Кречетников замахнулся палкой, но нечаянно зацепил Веронику. Та вскрикнула и испуганно отступила назад. Генерал оглянулся и, густо покраснев, опустил палку. Он крякнул с досады и быстро вышел из шатра, едва не сбив с ног Кологривова, который с двумя гусарами при входе стоял наготове.
В тот же день Гонту и большую часть гайдамаков передали польской судебной комиссии, а Зализняка и других русских подданных отправили в Киев, где над ними началось следствие.
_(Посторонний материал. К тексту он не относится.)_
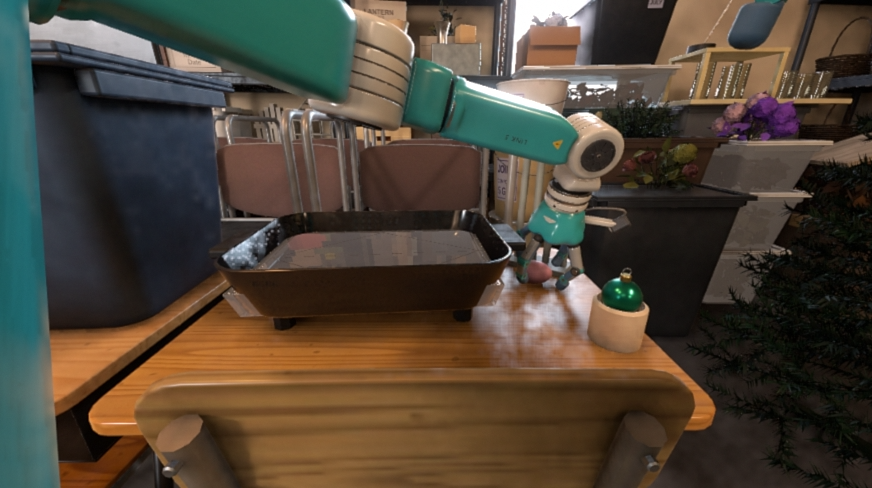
Там Максиму довелось встретиться со многими гайдамаками из тех, которые пошли не на Умань, а по другим дорогам. Одного за другим их проводили мимо него, чтобы на очной ставке ещё раз подтвердить причастность к гайдамачеству.
Это произошло через неделю после перевода Максима в киевскую тюрьму. Следствие вел низенький полковник с приплюснутым, маленьким носом цвета зеленой сливы и хитрыми маленькими глазками, быстро бегавшими по бумаге. Справа от него сидел его помощник, слева, за отдельным столиком, писарь, в прошлом полковой поп, который должен был записывать показания.
Максим стоял у стены между двумя солдатами с оголенными саблями. От стола полковника Зализняка отделяла шеренга солдат из шести человек. Внешне Максим производил впечатление спокойного человека, но никто не знал, как он тяжело переживает, как жжет у него в груди, как стынет сердце от ужасного оскорбления, неутешного горя, непоправимого несчастья. Почему так случилось? Почему суждено так бессмысленно попасть в лапы врага? Ненадолго улыбнулась воля. Зализняк боялся, что кое-кто из гайдамаков будет отрекаться от своих друзей, унижаться и ему придется болеть душой за их позор. В груди всё трепетало, будто до предела натянули там невидимые струны.
Вот следователь направил свой взгляд на дверь. Невидимые струны с огромной силой звучали, вот-вот разорвутся.